In “Guest Privileges,” Adams weaves an intimate memoir with unprecedented reportage, documenting secret drag parties thrown by Filipino salon workers, parkour athletes cruising the Corniche promenade after midnight and a Pakistani wrestler in love with his coach. As he begins his own clandestine relationship, Adams confronts his Western assumptions about where queer joy and belonging are possible.
This widely acclaimed memoir challenges readers to reconsider what home means — not as a fixed place, but as community forged against impossible odds.
‘elseship: an unrequited affair,’ Tree Abraham

You know that feeling when you fall for someone who doesn’t feel the same way, but somehow you both decide to keep going anyway? Writer and book designer Tree Abraham lived that reality when she fell in love with her housemate — and then did something most of us wouldn’t. She documented the entire messy, beautiful year that followed.
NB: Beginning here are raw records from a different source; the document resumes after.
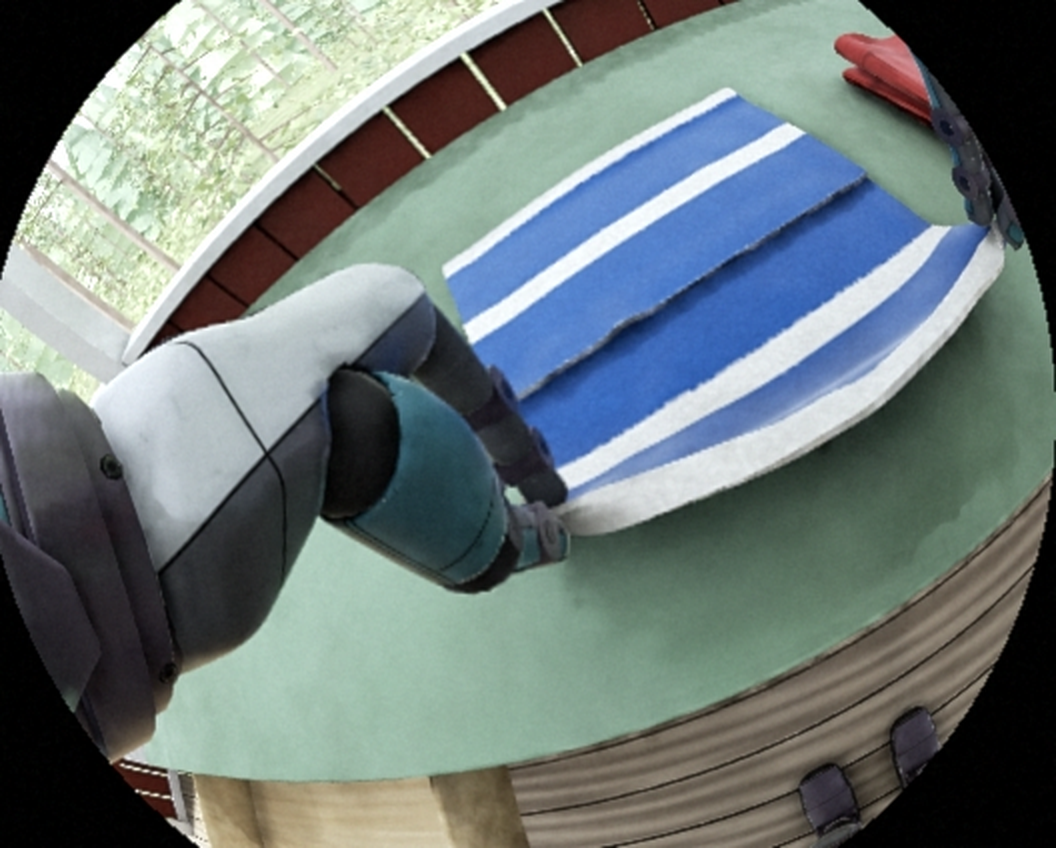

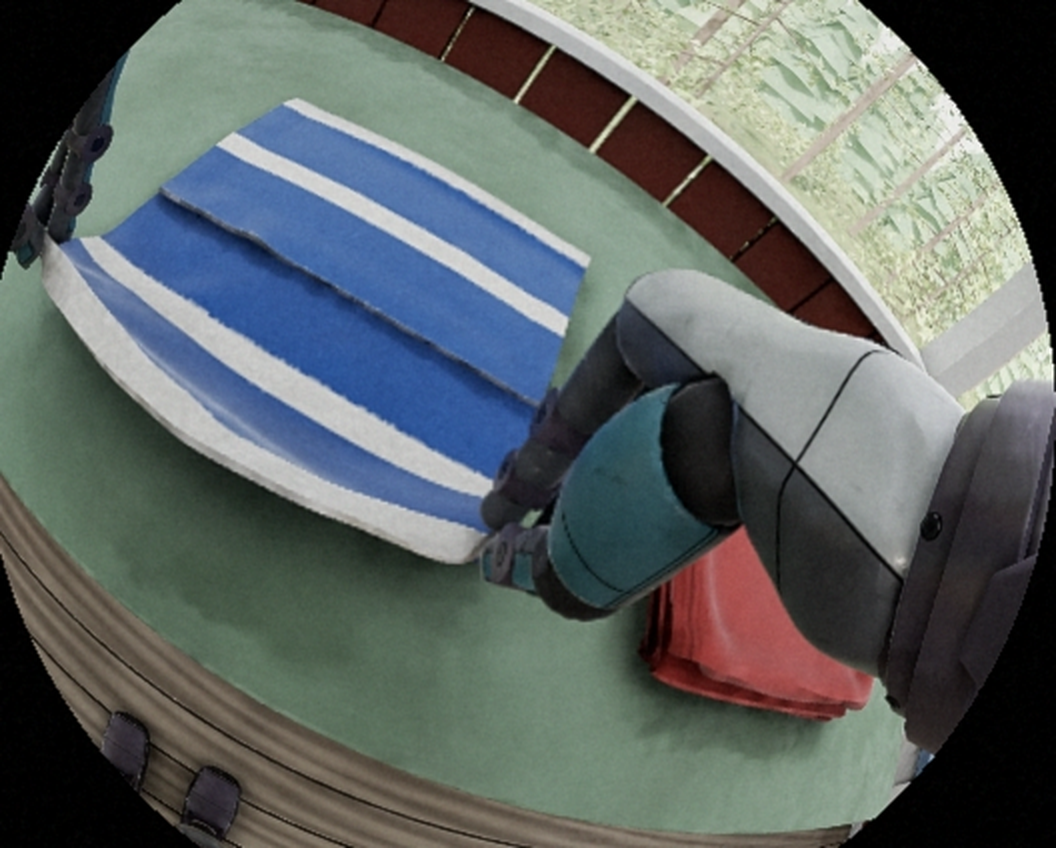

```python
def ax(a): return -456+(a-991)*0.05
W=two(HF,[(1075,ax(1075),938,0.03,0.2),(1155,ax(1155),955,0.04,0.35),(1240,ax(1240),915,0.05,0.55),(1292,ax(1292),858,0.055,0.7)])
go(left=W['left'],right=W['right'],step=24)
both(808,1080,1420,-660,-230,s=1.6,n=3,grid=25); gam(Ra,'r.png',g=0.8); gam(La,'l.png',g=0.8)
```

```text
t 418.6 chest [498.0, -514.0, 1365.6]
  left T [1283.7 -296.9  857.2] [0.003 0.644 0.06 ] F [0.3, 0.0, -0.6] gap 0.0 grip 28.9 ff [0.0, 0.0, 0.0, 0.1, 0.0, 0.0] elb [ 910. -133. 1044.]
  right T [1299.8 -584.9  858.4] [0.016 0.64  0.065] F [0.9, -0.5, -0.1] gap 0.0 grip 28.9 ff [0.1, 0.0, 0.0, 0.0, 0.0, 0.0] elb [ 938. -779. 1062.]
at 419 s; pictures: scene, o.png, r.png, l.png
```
“elseship” is an experimental nonfiction work that turns heartbreak into art. Abraham, who identifies as queer and asexual, recorded her experience in real time, then wove those raw entries together with illustrations, photographs, old receipts and mind maps. She organized everything within the eight ancient Greek categories of love (eros, agape, philautia, ludus, philia, mania, pragma and storge) creating a framework for feelings that refuse to fit into boxes.
This is a book about what exists in the spaces between friendship and romance, about relationships that don’t have names but feel just as real. Abraham’s background as an art director shows in her inventive approach, making “elseship” both deeply personal and visually striking. Perfect for anyone who’s ever been caught in a complicated “ship” that defied definition.
‘All Parts Welcome: The Queer and Trans Internal Family Systems Workbook,’ Sand C. Chang

You’ve probably seen Internal Family Systems therapy all over your social feeds lately — and there’s good reason for the buzz. IFS, which views the mind as containing multiple “parts” (like an inner critic, a protector or a wounded child), has resonated with millions seeking to understand their internal conflicts. Now there’s a workbook specifically designed for queer and trans people.
“All Parts Welcome” by Sand C. Chang offers a compassionate guide to IFS techniques tailored to LGBTQ+ experiences. Chang, a nonbinary, queer clinical psychologist and certified IFS therapist, helps readers build self-compassion while honoring the complexity of intersecting identities — race, ethnicity, religion, class, ability, sexuality and gender expression. The workbook includes meditations, reflections and guided prompts for befriending the parts of yourself you’ve lost touch with.
As Richard Schwartz, developer of IFS, notes in his foreword, queer and trans people often carry “exiles” — wounded parts created by a culture that has marginalized or persecuted them. This workbook offers tools for welcoming all those parts back home.